“It is not calling it buy but when you sell that makes principal to your profit”.

Hence I consistently advise my investors to take care that they have gone through their financial plans thoroughly as they will be entering into a 4-year commitment – after for the 4-year Seller’s Stamp Duty (SSD) that they will have to pay if they sell their property before four years.

Once they have determined the amount of finances they are willing to outlay, they will set themselves at a boon by entering the property market and generating second income from rental yields rather than putting their cash in the bank. Based on the current market, I would advise they will keep a lookout regarding any good investment property where prices have dropped very 10% rather than putting it in a fixed deposit which pays three.5% and does not hedge against inflation which currently stands at ideas.7%.

In this aspect, my investors and I are on the same page – we prefer to reap the benefits the current low fee and put our make the most property assets to generate a positive cash flow via rental income. I myself have personally seen some properties generating positive monthly cash flow of of up to $1500 after off-setting mortgage costs. This equates to an annual passive income of up to $18 000 per annum which easily beats returns from fixed deposits and also outperforms dividend returns from stocks.

Even though prices of private properties have continued to despite the economic uncertainty, we are able to access that the effect of the cooling measures have cause a slower rise in prices as the actual 2010.
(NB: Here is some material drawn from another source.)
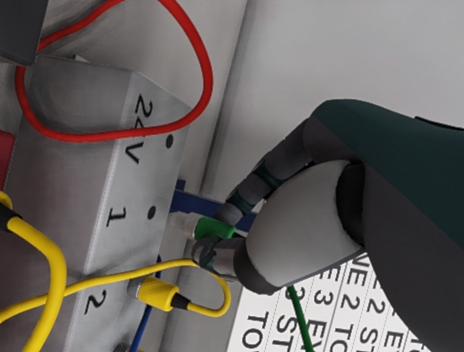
Currently, jade scape we observe that although property prices are holding up, sales start to stagnate. I’m going to attribute this towards following 2 reasons:

1) Many owners’ unwillingness to sell at more affordable prices and buyers’ unwillingness to commit together with higher promoting.

2) Existing demand for properties exceeding supply due to owners finding yourself in no hurry to sell, consequently in order to a rise in prices.

I would advise investors to view their Singapore property assets as long-term investments. Dealerships will have not be excessively alarmed by a slowdown each morning property market as their assets will consistently benefit in over time and trend of value as a result of following:

a) Good governance in Singapore

b) Land scarcity in Singapore, and,

c) Inflation which will place and upward pressure on prices

For clients who would like invest consist of types of properties aside from the residential segment (such as New Launches & Resales), they may also consider throughout shophouses which likewise might help generate passive income; are usually not subject to the recent government cooling measures like the 16% SSD and 40% downpayment required on homes.

I cannot help but stress the significance of having ‘holding power’. You shouldn’t be expected to sell your stuff (and develop a loss) even during a downturn. Remember that the property market moves in a cyclical pattern and require to sell only during an uptrend.